La 'Spin-off' que lo Cambió Todo
Las alarmas saltaron cuando se descubrió que Barbacid y otros autores del estudio son copropietarios de Vega Oncotargets, una empresa spin-off nacida del CNIO. El objetivo de esta compañía es, precisamente, desarrollar y comercializar terapias contra el cáncer de páncreas como la descrita en el artículo. No informar a la revista de que los autores tenían un interés económico directo en el éxito del estudio es una infracción grave de las normas de publicación científica.
Esto es un procedimiento estándar en la ciencia:
- Todo investigador debe declarar sus fuentes de financiación.
- Se deben reportar posibles conflictos de intereses, como poseer acciones de una empresa farmacéutica cuyo producto se está estudiando.
- La existencia de una empresa propia para comercializar la terapia es un conflicto de interés directo que debe ser comunicado.
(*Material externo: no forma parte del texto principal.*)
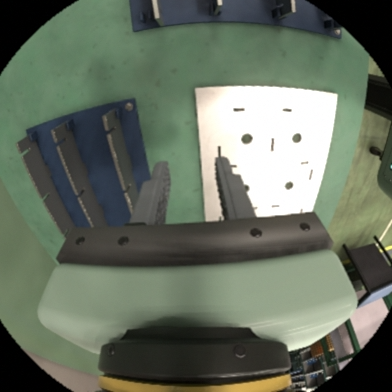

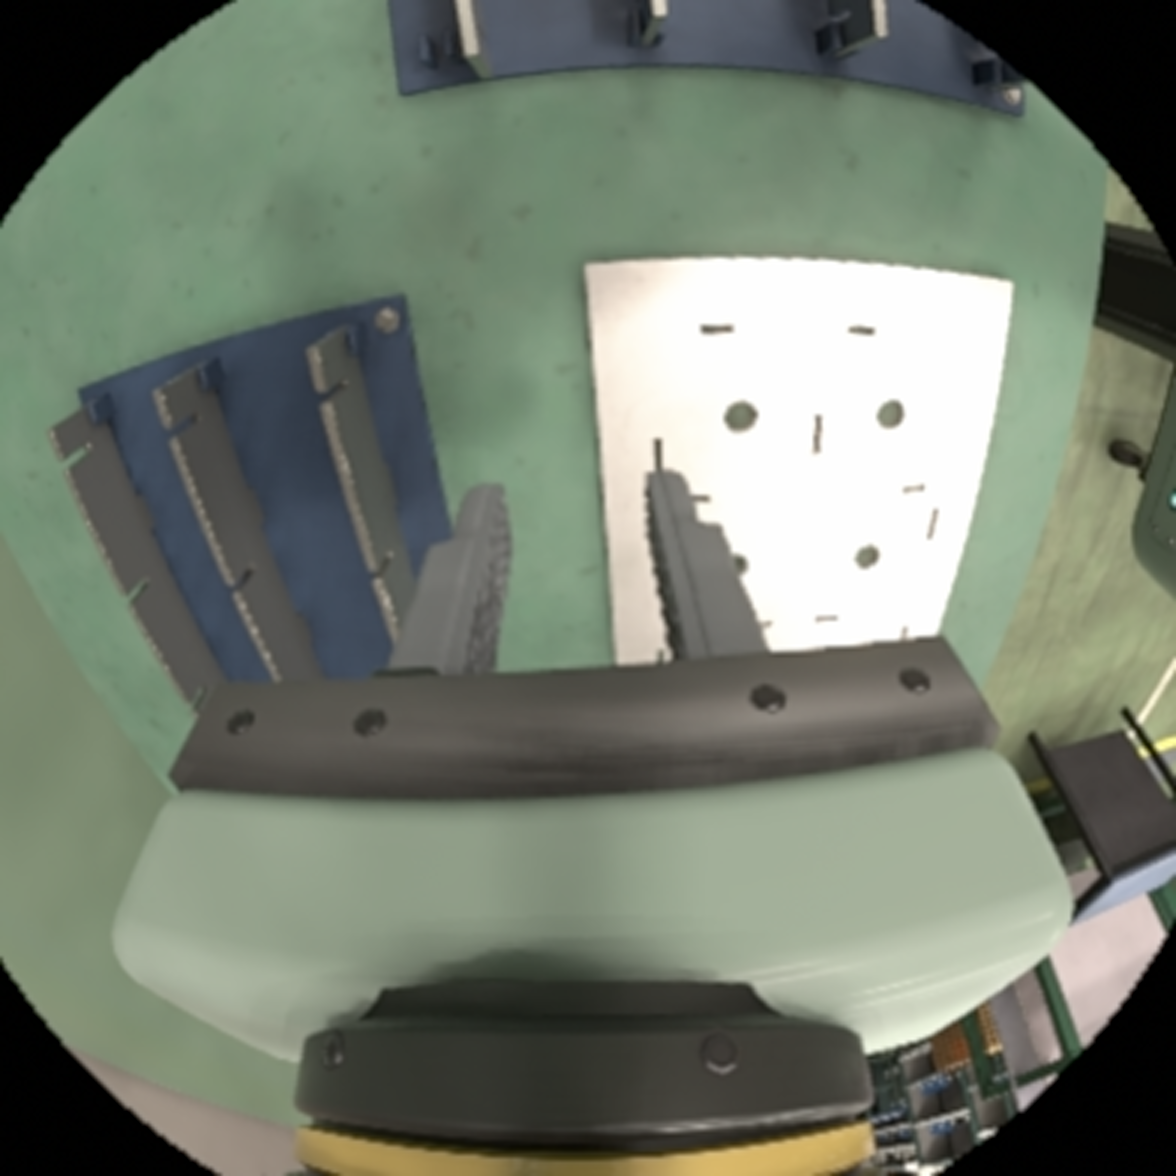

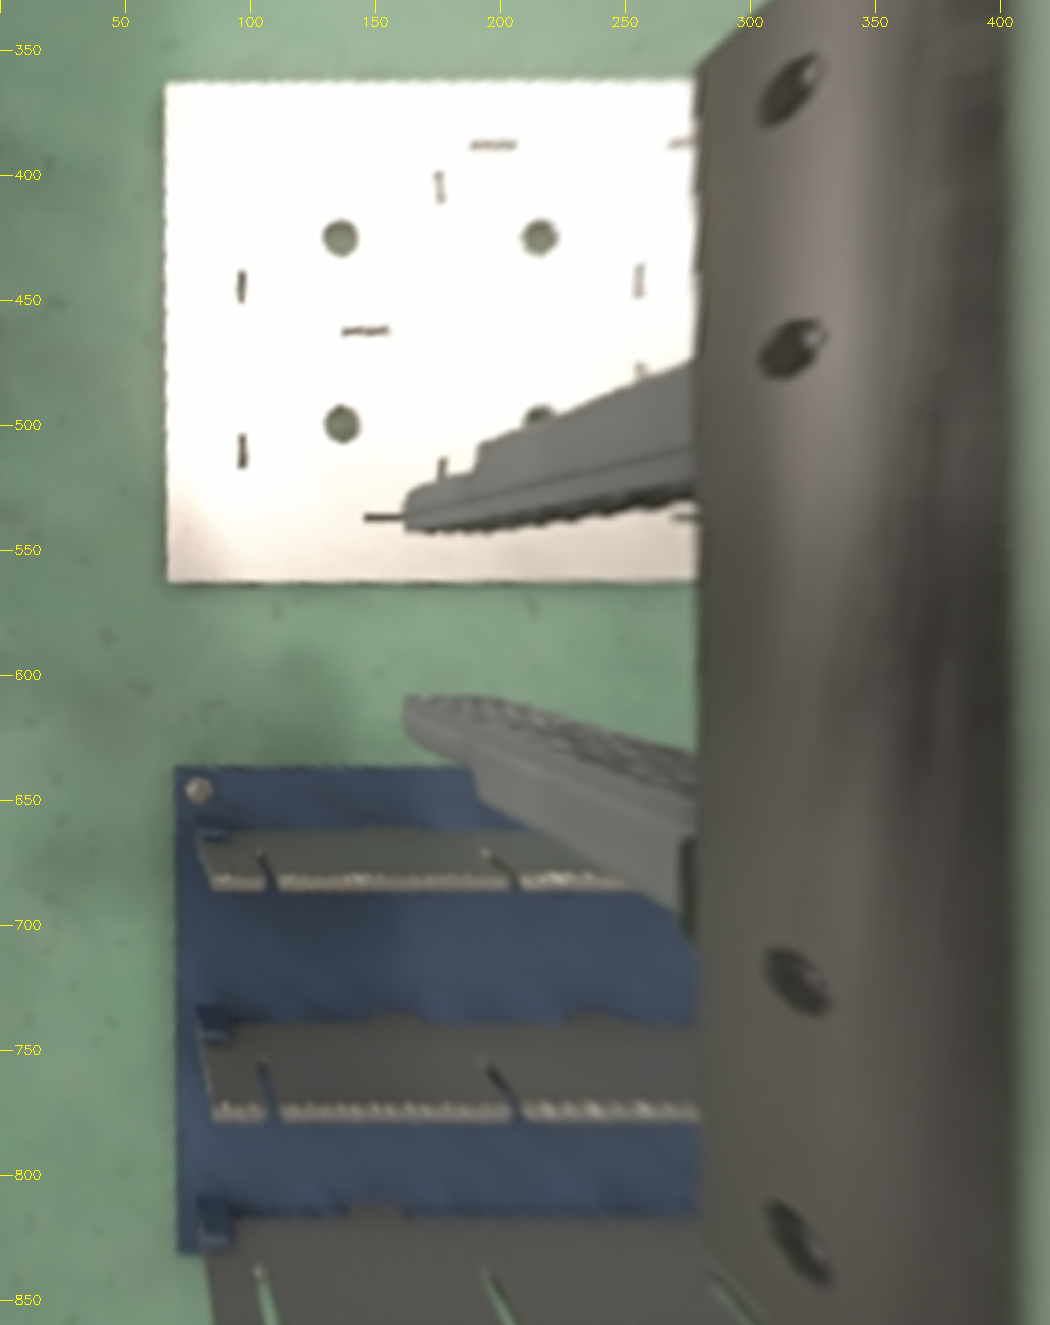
El no hacerlo pone en duda la objetividad del proceso, aunque no necesariamente la de los resultados. La transparencia es la base de la confianza en la ciencia, y cualquier sombra de duda sobre ella se trata con la máxima seriedad.
¿Y Ahora Qué? El Futuro de la Investigación
La buena noticia es que la ciencia prevalece. PNAS sanciona una mala praxis administrativa, no una investigación fallida. El equipo de Barbacid ya ha reconocido el error, admitiendo la omisión y volviendo a enviar el artículo a la revista, esta vez incluyendo toda la información sobre su participación en Vega Oncotargets. El estudio ahora deberá pasar por el proceso de revisión estándar, que es más lento y minucioso, pero el camino no se ha cerrado. Simplemente, se ha visto obligado a tomar un desvío burocrático que sirve como una poderosa lección para toda la comunidad científica sobre la importancia de la integridad y la transparencia en cada paso del proceso.